Best line “They mean a trip to Paris or Rome to someone else, but not
for me”
10/ I’m Not in Love 10cc
The defence mechanism of the sulky teenager. While it has been recorded as an
easy-listening number the lyric is an unconvincing shrug, overflowing into
ugliness on lines such as “I keep your picture upon my wall, it hides a
nasty stain that’s lyin’ there.” The genius of the song lies in Kevin
Godley’s vocal arrangement - made by overdubbing and looping hundreds of
different takes. Godley had dismissed singer Eric Stewart’s bossa nova demo
of the song, but both thought it was worth working on. With the help of
studio receptionist Kathy Warren (“Big boys don’t cry”), they ended up with
a masterpiece.
Best line “It’s just a silly phase I’m going through”
11/ Wichita Lineman Glen Campbell
It’s an unpromising set-up - man working up a telegraph pole misses his
girlfriend. The writer, though, was Jimmy Webb; in 1967-68 he was on a roll
with songs that were geographically specific (MacArthur Park, Galveston,
By the Time I Get to Phoenix) but emotionally as expansive as they came.
The yearning lyric is made all the more effective by alternating between the
day job (“If it snows, that stretch down south won’t ever stand the strain”)

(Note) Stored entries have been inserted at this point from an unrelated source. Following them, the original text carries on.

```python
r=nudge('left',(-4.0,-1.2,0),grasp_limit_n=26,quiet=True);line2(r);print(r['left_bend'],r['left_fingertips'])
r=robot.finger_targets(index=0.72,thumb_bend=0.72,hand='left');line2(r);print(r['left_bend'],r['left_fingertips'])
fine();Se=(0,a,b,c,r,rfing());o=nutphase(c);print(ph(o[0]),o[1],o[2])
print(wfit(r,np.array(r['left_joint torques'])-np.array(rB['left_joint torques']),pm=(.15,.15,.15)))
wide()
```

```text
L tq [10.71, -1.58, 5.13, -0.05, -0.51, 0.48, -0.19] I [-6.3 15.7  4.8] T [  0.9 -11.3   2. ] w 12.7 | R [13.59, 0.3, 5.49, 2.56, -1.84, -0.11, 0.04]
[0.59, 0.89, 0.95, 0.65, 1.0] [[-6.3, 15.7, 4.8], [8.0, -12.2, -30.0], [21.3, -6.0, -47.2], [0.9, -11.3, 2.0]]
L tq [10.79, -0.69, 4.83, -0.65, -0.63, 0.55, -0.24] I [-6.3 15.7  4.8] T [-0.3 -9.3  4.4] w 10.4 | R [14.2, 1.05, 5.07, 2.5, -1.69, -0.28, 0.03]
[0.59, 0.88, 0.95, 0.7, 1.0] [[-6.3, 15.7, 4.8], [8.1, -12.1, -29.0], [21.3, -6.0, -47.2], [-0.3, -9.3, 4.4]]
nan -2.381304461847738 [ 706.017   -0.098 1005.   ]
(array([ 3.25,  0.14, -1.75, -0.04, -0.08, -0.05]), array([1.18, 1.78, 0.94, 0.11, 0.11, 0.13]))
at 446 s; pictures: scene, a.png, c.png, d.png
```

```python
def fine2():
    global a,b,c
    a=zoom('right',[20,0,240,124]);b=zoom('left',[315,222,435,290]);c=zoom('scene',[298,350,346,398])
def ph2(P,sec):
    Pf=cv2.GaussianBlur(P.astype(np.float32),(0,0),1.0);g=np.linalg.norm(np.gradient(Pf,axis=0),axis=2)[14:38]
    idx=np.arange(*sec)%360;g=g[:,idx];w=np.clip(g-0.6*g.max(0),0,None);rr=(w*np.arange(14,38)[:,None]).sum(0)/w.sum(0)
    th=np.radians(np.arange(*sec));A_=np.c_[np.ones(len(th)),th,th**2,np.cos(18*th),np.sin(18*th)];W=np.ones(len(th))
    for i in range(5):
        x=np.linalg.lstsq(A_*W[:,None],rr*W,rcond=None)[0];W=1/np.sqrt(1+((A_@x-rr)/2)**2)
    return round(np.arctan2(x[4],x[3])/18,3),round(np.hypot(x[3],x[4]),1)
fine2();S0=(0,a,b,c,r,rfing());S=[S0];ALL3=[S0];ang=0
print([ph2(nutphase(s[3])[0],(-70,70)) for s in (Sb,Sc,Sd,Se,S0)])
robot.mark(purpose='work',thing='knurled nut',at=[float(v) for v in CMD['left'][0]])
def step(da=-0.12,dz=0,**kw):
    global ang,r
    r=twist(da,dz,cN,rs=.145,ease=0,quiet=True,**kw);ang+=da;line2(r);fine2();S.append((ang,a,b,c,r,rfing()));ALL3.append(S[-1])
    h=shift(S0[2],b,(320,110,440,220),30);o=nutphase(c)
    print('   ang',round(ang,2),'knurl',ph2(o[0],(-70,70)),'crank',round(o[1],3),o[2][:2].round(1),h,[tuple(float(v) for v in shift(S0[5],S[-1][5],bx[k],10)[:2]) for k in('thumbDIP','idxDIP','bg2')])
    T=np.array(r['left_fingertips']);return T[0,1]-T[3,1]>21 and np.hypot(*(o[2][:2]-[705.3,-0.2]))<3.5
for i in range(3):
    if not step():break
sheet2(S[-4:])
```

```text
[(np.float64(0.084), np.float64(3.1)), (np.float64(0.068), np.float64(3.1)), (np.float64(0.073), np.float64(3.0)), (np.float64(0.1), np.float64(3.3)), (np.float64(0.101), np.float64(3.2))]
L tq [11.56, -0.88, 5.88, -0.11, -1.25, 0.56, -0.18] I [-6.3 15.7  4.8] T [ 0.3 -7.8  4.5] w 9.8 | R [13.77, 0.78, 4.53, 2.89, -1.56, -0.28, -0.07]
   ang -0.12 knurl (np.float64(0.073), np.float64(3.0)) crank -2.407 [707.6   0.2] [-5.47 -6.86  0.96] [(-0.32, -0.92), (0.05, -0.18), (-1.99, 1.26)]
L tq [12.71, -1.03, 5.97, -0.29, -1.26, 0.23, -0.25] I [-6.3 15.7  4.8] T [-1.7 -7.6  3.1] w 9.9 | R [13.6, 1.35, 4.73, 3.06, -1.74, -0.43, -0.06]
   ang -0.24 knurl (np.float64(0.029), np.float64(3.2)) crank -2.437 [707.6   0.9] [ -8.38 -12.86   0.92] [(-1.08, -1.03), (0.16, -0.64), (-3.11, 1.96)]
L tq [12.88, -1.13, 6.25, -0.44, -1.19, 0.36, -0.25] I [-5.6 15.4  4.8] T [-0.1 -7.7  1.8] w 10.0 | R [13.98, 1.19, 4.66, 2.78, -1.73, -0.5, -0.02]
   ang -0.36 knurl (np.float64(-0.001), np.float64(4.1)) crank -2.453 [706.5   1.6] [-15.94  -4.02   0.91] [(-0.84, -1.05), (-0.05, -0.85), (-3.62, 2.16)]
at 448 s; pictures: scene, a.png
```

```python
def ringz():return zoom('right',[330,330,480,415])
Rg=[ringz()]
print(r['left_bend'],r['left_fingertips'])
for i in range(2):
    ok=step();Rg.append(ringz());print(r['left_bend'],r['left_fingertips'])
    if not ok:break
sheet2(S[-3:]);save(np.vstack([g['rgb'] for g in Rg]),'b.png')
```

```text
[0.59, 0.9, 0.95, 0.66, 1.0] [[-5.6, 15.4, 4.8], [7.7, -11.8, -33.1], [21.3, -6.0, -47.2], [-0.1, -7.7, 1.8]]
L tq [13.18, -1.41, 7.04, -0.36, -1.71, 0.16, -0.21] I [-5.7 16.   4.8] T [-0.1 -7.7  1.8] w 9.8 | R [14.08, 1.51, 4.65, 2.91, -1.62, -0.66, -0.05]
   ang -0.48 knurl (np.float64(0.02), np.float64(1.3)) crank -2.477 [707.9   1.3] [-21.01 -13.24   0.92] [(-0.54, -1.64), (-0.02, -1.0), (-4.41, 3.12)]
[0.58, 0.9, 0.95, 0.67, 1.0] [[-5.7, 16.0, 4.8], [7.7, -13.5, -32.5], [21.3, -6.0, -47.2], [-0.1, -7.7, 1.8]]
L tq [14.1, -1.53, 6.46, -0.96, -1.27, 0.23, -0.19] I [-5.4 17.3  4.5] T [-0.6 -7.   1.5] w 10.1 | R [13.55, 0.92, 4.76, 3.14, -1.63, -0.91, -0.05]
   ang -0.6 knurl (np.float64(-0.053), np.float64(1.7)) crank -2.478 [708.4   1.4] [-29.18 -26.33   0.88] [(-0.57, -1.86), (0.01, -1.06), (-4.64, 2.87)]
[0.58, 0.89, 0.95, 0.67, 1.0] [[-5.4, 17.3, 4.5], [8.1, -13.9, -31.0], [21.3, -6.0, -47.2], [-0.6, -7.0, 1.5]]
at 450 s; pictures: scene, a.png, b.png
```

and deep affection (“I want you for all time”). The wide-open spaces of the
arrangement are peerless - the “singing in the wires” is communicated by a
Morse code hook at the end of the chorus, and the restless coda suggests
that the image of the lineman is retreating farther into the distance.
Best line “I need you more than want you, and I want you for all time”
12/ Crazy in Love Beyoncé
Underneath the brass hook and thunking on-the-beat bassline of this party
anthem is a lyric of obsession and loss of self: “Don’t even need to buy a
new dress/ You ain’t there, ain’t nobody else to impress.” It’s hard to
imagine Knowles getting quite so rattled that she wanders around, moping,
wild-eyed in her tennis shoes. Who could have caused her to be lookin’ so
crazy right now? Why, Jay Z of course. Last summer the NME named Crazy
in Love “best pop song of the century”- it was hard to argue.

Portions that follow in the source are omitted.